Current processor and multiprocessor architectures are almost all
based on the Von Neumann paradigm. Based on this paradigm, one can
build a general-purpose computer using very few transistors, e.g.,
2250 transistors in the first Intel 4004 microprocessor. In other
terms, the notion that on-chip space is a scarce resource is at the
root of this paradigm which trades on-chip space for program execution
time. Today, technology considerably relaxed this space
constraint. Still, few research works question this paradigm as the
most adequate basis for high-performance computers, even though the
paradigm was not initially designed to scale with technology and
space.
The BLOB Computing project,
developped by F. Gruau at LRI,
represents an alternative to the current Von Neumann model, following
a biocomputation dogma.
The whole project idea is to try to capture the principles of
bio-computing system allowing massive parallelism.

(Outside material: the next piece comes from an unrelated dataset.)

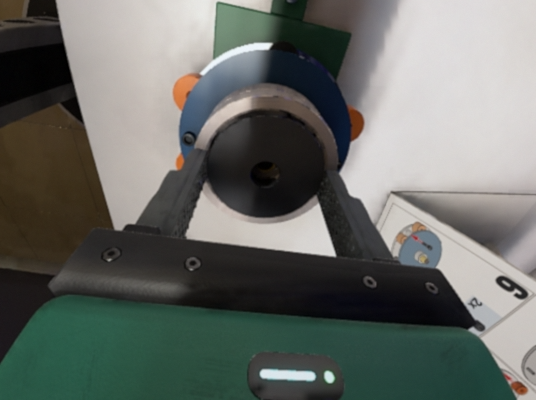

The model of
computation is based on the concept of self developing network of
compute nodes, the machine is a 2-D Cellular automaton grid whose
evolution rule is fixed and implemented by simplified physical laws. A
machine configuration represents idealized physical objects such as
membrane or particle gas. A central object called blob is the hardware
image of a compute node.
The two animation below shows the simulation of the collision of two
blobs. Blobs are simulated in MGS using proxi. Proxy are a kind
of topological collection where the neighborhood relationship
is defined by a user predicate.
Elements of the proxi used here are of two kinds: membrane nodes and
molecule nodes. Membrane nodes are linked by a spring like
force. All node exert a repulsive force. The loss of molecules
in the movie is due to a too low attractive force between
membrane nodes. Another version is based on the use of
Delaunays. The two versions improve over an initial simulation
coded as a cellular automaton.
The simulation has been developped in MGS by Julien Cohen using a
previous program developped by Antoine Spicher.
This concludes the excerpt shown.